A number of articles published this week paint a negative picture of electric cars based on a British study published earlier this month. The study attempts a comparative life-cycle assessment (LCA) of conventional, hybrid and electric cars and prompted "downer" headlines such as, "Electric Cars May Not Be So Green After All" and "More Bad News For The Chevy Volt."
The report was undertaken by consulting company, Ricardo and was released by the Low Carbon Vehicle Partnership on June 8th. And contrary to the above headlines, the press release was considerably more upbeat, stating: "Electric and hybrid cars create more carbon emissions during their production than standard vehicles - but are still greener overall." Since the headlines suggest a different view of electric cars than the press release, I'll attempt an objective view of the report's findings.

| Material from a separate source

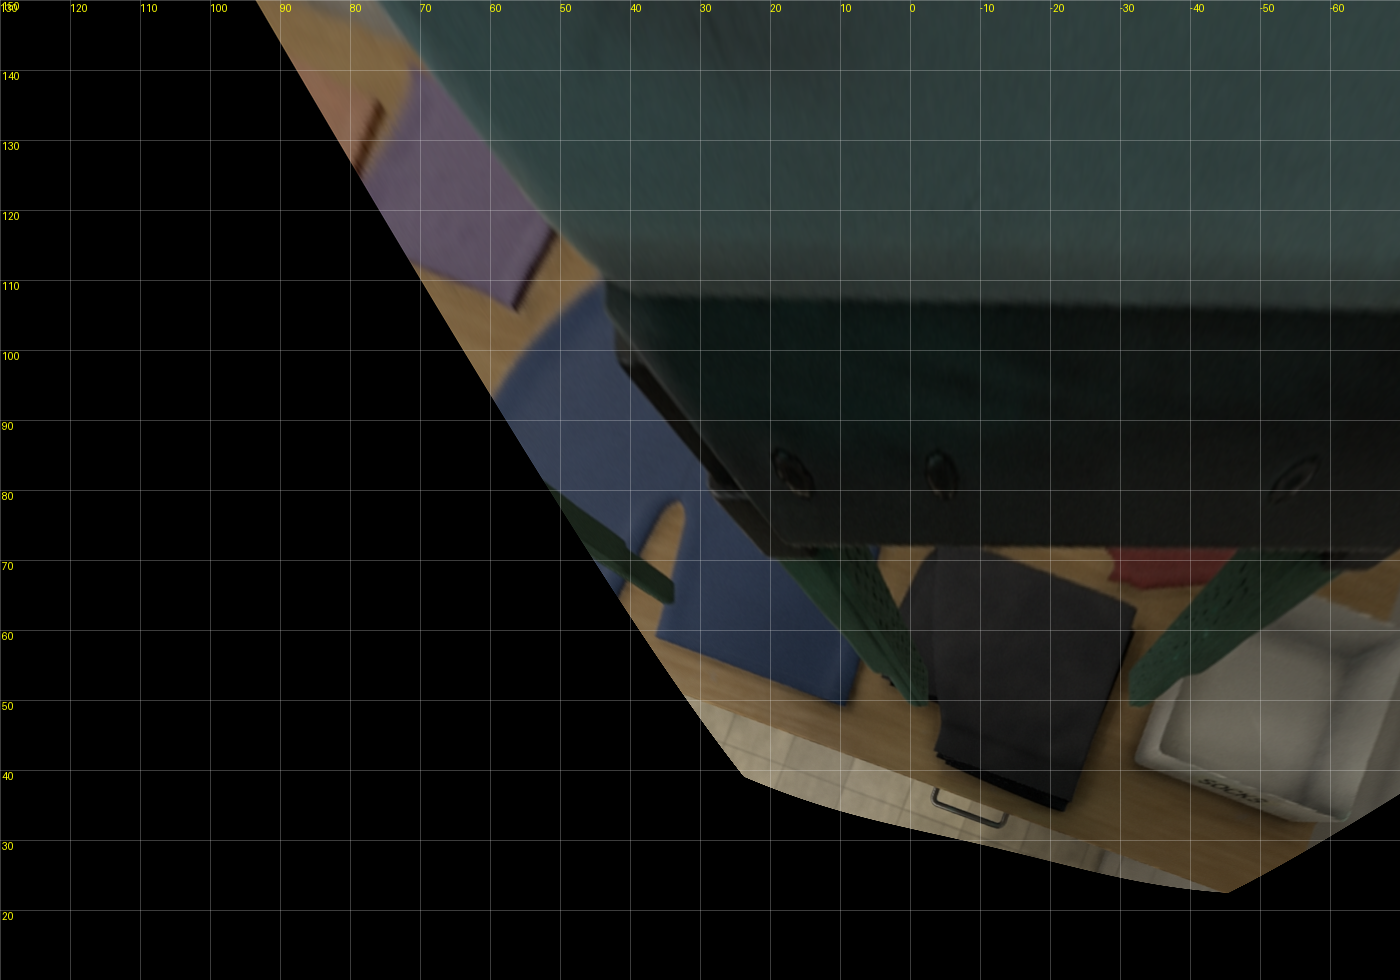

An analysis of the full report reveals the study is based on various assumptions. The authors assume projected 2015 vehicle specifications coupled with an in-use period of 150,000 km (93,750 miles). They also assume an electricity carbon intensity of 500 gCO2/kWh. The life-cycle assessment itself covers four distinct "blocks" of a vehicle's life :
1) Vehicle production - to assess embedded CO2
2) In-use phase - to assess CO2 incurred during the driving life of the car
3) Disposal at end-of-life, and
4) Fuel production and delivery processes - considering both electricity generation and gasoline production, depending on vehicle type
To cut to the chase, the report concludes the following:
Whole Life Carbon Emissions:
- Standard gasoline vehicle 24 tonnes
- Hybrid vehicle 21 tonnes
- Plug-in hybrid vehicle 19 tonnes
- Battery electric vehicle 19 tonnes
"Not so green" and "more bad news" for the electric vehicle? No so much! The EVs and hybrids come out ahead. But those negative headlines should prompt the critical person to pay attention to details - because the stories behind the headlines do have a point.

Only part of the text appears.